Course Tittle: Elements of Set Theory and Mathematical Logic

Course Code: MATH-5102

Credit Hours: 03

DESCRIPTION & OBJECTIVES

Everything mathematicians do can be reduced to statements about sets, equality and membership which are basics of set theory. This course introduces these basic concepts. The course aims at familiarizing the students with cardinals, relations and fundamentals of propositional and predicate logics.

Recommended Books:

1. Liebeck M. A Concise introduction to pure Mathematics, CRC Press, 2011.
2. Biggs N. L., Discrete Mathematics, Oxford University Press, 2002.
3. Garnier R., Taylor J., Discrete Mathematics, Chapters 1,3,4,5, CRC Press, 2010.
4. Fraenkal A.A., Abstract Set Theory, North-Holland Publishing Company, 1966.
5. Suppes P., Axiomatic Set Theory, Dover Publication, 1972.
6. Halmos P.R., Naive Set Theory, New York, Van Nostrand, 1950.
7. Rotman B., Kneebone G.T., The Theory of sets and Transfinite Numbers,  Oldbourne London, 1968.
8. Smith D., Eggen M., Andre R.S., A Transition to Advanced Mathematics, Brooks/Cole 2001

CONTENTS

Set theory: Sets, subsets, operations with sets: union, intersection, difference, symmetric difference, Cartesian product and disjoint union.
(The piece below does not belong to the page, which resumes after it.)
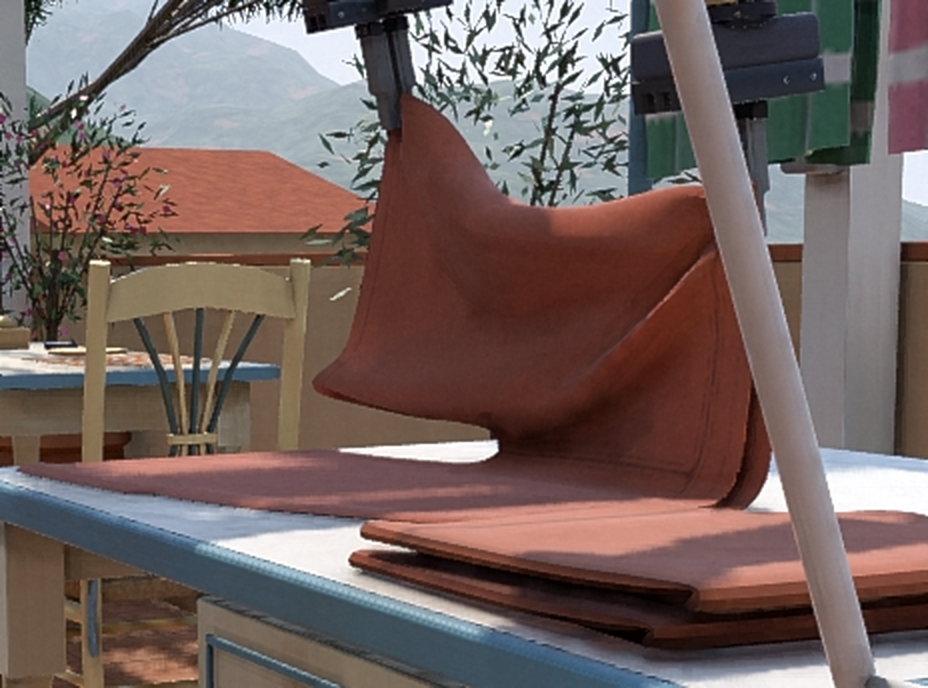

Functions: graph of a function. Composition; injections,  surjections, bijections, inverse function. Computing cardinals: Cardinality of Cartesian product, union.Cardinality of all functions from a set to another set. Cardinality of all injective, surjective and bijective functions from a set to another set. Infinite sets, finite  sets. Countable sets, properties and examples. Operations  with cardinal numbers.  Cantor- Bernstein  theorem. Relations: Equivalence relations, partitions, quotient set; examples, parallelism, similarity of triangles. Order relations, min, max, inf, sup; linear order. Examples: N, Z, R, P(A). Well-ordered sets and induction. Inductively ordered  sets and Zorn’s lemma. Mathematical logic: Propositional Calculus. Truth tables. Predicate Calculus.

RESEARCH PROJECT

N/A

ASSESSMENT CRITERIA

Mid exam:       30

Sessional:        20

Project:            --

Assignments:   10

Presentation:   10

Final exam:      50

Total:               100

RULES AND REGULATIONS

75% attendance is compulsory to appear in Final Term exam.